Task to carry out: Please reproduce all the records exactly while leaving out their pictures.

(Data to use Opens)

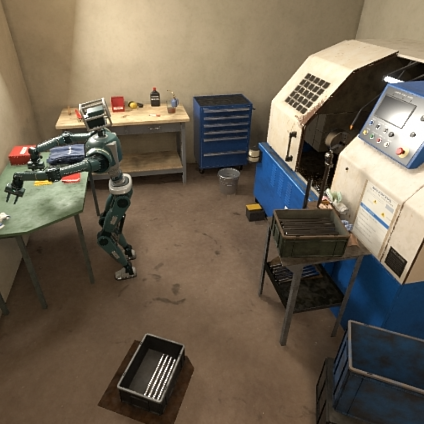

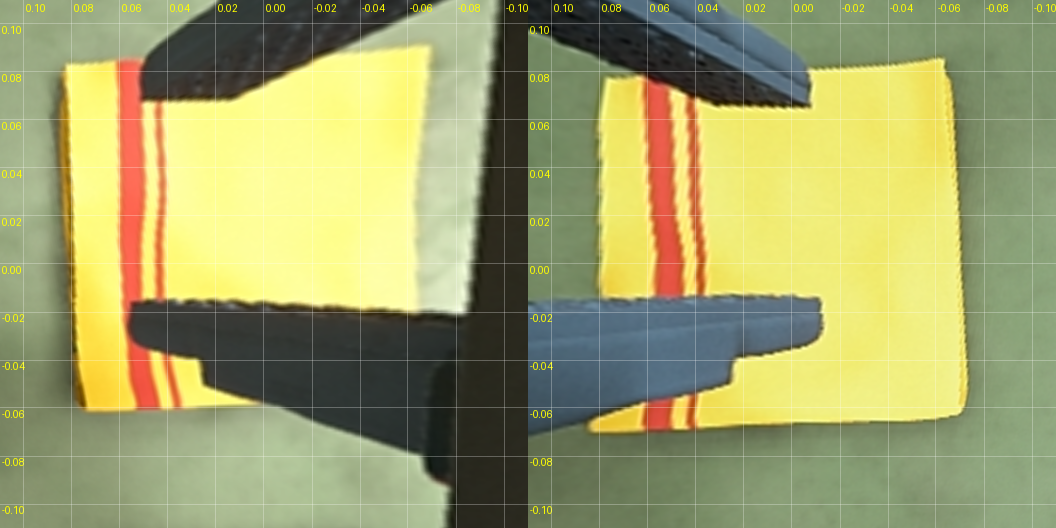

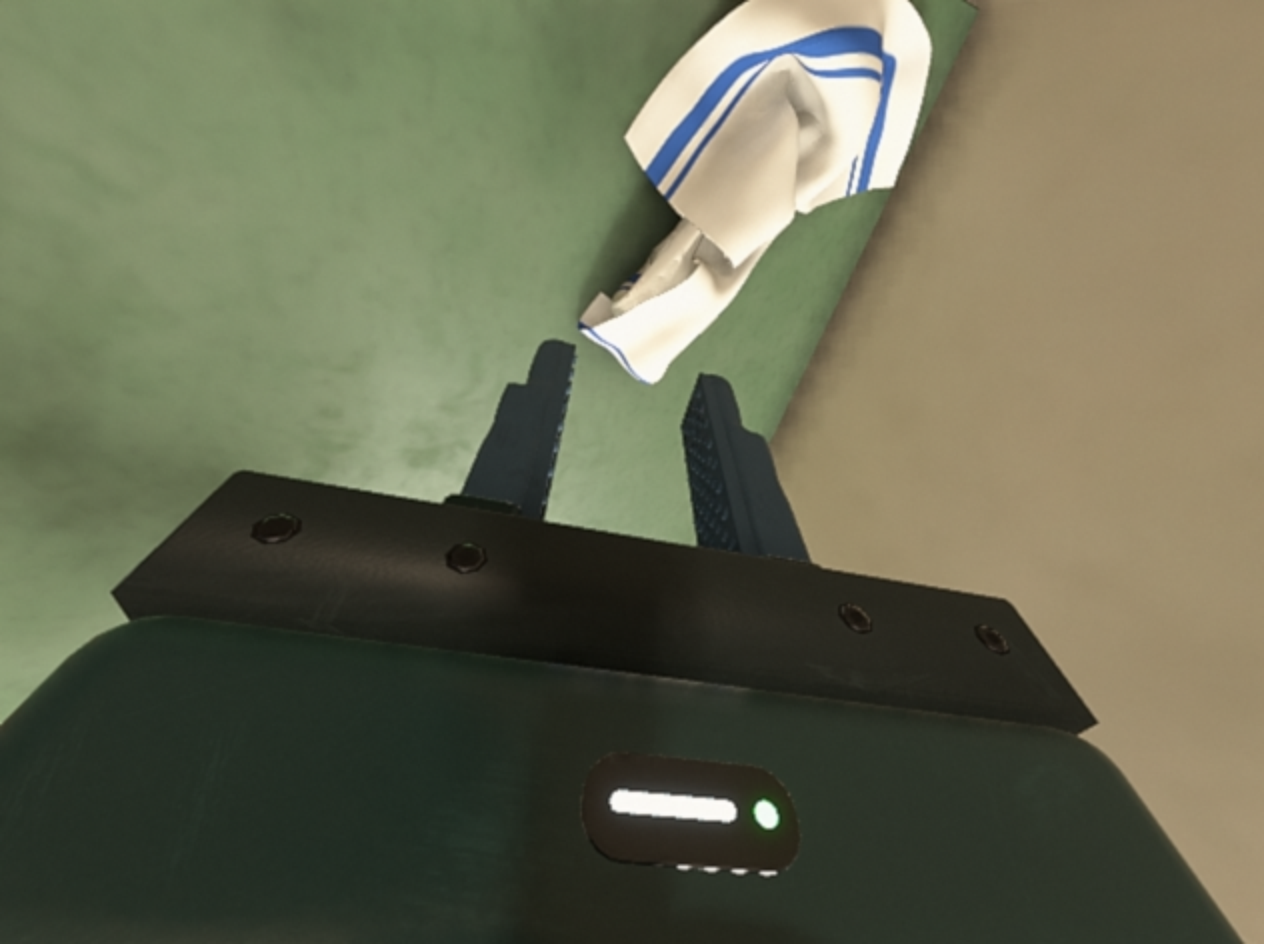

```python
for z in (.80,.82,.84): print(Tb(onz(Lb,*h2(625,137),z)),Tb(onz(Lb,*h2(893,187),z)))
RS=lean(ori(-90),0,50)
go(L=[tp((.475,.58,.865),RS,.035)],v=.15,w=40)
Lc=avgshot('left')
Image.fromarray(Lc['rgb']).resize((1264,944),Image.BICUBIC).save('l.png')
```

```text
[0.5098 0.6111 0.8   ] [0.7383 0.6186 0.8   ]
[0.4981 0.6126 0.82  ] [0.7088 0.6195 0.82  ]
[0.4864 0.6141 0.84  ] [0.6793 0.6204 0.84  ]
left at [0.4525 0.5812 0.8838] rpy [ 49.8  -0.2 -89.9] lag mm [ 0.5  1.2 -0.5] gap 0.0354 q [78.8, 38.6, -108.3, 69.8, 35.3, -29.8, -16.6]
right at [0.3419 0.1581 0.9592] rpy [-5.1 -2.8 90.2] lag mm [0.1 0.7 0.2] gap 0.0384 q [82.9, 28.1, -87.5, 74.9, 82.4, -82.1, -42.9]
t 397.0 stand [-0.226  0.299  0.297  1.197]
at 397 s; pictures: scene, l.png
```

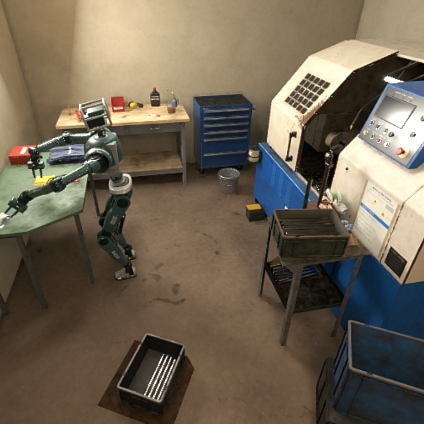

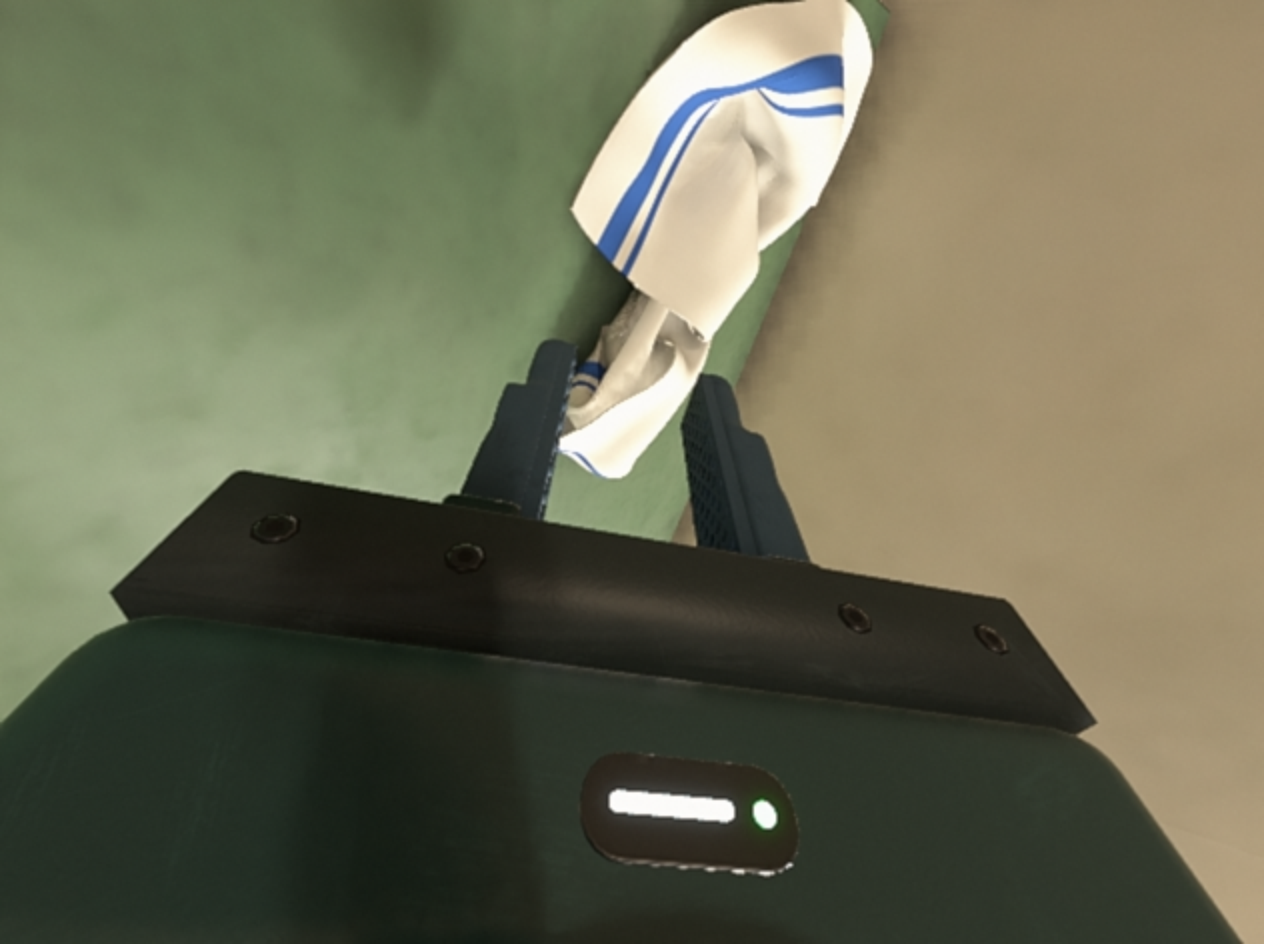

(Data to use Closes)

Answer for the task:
```python
for z in (.80,.82,.84): print(Tb(onz(Lb,*h2(625,137),z)),Tb(onz(Lb,*h2(893,187),z)))
RS=lean(ori(-90),0,50)
go(L=[tp((.475,.58,.865),RS,.035)],v=.15,w=40)
Lc=avgshot('left')
Image.fromarray(Lc['rgb']).resize((1264,944),Image.BICUBIC).save('l.png')
```

```text
[0.5098 0.6111 0.8   ] [0.7383 0.6186 0.8   ]
[0.4981 0.6126 0.82  ] [0.7088 0.6195 0.82  ]
[0.4864 0.6141 0.84  ] [0.6793 0.6204 0.84  ]
left at [0.4525 0.5812 0.8838] rpy [ 49.8  -0.2 -89.9] lag mm [ 0.5  1.2 -0.5] gap 0.0354 q [78.8, 38.6, -108.3, 69.8, 35.3, -29.8, -16.6]
right at [0.3419 0.1581 0.9592] rpy [-5.1 -2.8 90.2] lag mm [0.1 0.7 0.2] gap 0.0384 q [82.9, 28.1, -87.5, 74.9, 82.4, -82.1, -42.9]
t 397.0 stand [-0.226  0.299  0.297  1.197]
at 397 s; pictures: scene, l.png
```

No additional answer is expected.